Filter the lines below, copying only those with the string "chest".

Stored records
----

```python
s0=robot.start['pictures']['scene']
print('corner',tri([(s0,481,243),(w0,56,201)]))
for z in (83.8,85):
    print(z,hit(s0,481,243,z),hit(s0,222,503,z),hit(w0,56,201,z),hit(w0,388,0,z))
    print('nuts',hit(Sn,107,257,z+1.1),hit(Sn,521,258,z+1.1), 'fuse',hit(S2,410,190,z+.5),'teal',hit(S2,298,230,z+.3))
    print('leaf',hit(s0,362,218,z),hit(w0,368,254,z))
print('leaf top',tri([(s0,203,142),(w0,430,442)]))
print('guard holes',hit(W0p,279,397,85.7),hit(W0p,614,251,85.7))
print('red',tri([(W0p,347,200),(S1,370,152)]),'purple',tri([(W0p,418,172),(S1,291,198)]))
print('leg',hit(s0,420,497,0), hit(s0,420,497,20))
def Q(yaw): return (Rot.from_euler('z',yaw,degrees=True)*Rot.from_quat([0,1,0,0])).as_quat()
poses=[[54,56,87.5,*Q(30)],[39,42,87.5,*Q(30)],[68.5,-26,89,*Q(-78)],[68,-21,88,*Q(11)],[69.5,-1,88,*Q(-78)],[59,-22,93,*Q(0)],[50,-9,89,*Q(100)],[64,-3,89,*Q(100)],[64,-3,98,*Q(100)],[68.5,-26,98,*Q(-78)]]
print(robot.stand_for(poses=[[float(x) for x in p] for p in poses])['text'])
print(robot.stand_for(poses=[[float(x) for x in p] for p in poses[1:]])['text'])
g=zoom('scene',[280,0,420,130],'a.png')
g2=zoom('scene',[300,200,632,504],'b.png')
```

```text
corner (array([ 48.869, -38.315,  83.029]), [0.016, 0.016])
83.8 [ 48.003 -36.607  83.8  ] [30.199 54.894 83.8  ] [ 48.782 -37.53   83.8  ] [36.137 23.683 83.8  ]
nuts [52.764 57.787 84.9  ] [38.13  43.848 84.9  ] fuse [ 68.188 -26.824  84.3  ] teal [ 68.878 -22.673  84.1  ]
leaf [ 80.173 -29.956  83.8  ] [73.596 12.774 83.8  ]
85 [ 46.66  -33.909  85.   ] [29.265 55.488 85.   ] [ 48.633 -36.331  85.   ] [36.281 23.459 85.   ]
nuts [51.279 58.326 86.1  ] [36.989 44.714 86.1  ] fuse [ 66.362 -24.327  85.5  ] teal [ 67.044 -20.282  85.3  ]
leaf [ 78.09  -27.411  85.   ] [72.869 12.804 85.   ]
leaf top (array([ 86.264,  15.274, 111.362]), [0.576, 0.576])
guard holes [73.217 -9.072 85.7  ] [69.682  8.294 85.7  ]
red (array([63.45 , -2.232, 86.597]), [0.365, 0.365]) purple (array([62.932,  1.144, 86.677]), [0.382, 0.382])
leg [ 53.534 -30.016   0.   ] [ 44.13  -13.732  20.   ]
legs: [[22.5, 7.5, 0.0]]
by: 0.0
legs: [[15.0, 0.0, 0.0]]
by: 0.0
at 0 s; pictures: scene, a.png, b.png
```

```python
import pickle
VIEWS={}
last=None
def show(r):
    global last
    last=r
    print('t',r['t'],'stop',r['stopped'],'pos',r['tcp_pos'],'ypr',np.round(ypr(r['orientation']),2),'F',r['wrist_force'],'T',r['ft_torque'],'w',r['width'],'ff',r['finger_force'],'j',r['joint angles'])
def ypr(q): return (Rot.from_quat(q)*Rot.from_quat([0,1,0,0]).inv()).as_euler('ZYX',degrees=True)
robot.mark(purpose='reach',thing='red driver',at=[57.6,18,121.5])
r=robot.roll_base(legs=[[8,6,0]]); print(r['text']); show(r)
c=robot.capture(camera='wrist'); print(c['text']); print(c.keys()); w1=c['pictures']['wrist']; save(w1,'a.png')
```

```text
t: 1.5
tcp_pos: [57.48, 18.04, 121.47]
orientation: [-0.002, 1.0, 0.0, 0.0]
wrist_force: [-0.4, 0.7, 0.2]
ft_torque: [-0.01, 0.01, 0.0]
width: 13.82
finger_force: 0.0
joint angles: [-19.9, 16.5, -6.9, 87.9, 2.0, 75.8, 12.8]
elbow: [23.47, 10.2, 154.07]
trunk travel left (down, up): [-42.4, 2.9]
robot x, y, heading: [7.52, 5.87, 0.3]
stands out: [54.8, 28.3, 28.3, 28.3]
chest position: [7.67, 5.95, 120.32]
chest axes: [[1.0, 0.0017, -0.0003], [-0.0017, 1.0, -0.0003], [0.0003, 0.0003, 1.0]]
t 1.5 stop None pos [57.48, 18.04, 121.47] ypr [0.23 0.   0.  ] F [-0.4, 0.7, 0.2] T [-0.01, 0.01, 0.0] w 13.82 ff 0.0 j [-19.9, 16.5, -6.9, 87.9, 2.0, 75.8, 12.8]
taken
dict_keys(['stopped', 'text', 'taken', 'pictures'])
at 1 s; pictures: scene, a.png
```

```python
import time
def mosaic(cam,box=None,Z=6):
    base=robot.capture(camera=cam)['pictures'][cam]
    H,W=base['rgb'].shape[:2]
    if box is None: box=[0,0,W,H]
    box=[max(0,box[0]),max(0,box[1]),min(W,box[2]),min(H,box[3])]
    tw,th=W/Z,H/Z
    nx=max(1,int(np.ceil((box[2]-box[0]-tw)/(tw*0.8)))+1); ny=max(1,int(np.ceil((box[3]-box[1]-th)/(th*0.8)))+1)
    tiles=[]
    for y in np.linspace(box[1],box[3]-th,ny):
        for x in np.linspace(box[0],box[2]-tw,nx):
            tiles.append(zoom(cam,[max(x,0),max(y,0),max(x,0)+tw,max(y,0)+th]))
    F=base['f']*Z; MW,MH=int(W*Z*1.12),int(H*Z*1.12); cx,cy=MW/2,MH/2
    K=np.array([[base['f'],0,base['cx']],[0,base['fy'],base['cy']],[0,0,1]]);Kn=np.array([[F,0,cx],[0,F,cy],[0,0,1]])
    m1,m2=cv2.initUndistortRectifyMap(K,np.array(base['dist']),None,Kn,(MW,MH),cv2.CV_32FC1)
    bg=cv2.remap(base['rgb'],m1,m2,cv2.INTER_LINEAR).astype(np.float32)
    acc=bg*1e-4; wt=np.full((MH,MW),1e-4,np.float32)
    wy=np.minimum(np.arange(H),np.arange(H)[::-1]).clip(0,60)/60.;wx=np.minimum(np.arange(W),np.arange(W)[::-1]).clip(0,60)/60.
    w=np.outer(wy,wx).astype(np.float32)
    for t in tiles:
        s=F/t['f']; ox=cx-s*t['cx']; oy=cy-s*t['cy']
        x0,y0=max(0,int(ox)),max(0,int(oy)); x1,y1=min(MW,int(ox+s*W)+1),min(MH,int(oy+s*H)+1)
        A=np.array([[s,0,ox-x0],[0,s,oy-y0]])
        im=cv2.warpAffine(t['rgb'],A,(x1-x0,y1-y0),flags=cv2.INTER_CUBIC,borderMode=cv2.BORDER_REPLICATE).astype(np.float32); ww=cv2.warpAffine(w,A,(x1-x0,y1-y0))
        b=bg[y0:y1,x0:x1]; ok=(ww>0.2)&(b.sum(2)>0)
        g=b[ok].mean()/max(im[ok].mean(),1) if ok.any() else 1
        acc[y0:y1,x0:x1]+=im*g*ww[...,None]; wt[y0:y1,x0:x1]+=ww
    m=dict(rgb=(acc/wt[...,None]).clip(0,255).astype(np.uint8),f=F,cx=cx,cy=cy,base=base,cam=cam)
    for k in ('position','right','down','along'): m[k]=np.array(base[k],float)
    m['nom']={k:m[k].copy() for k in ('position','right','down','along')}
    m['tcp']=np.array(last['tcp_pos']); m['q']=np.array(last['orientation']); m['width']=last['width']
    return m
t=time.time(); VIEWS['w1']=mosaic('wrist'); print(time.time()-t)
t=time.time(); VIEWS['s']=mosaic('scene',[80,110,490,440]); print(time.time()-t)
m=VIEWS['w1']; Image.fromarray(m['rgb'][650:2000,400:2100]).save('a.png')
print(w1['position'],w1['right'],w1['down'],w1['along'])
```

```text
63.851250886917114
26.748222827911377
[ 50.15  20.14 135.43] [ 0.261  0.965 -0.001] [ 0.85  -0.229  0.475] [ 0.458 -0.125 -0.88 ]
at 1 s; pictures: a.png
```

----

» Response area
chest position: [7.67, 5.95, 120.32]
chest axes: [[1.0, 0.0017, -0.0003], [-0.0017, 1.0, -0.0003], [0.0003, 0.0003, 1.0]]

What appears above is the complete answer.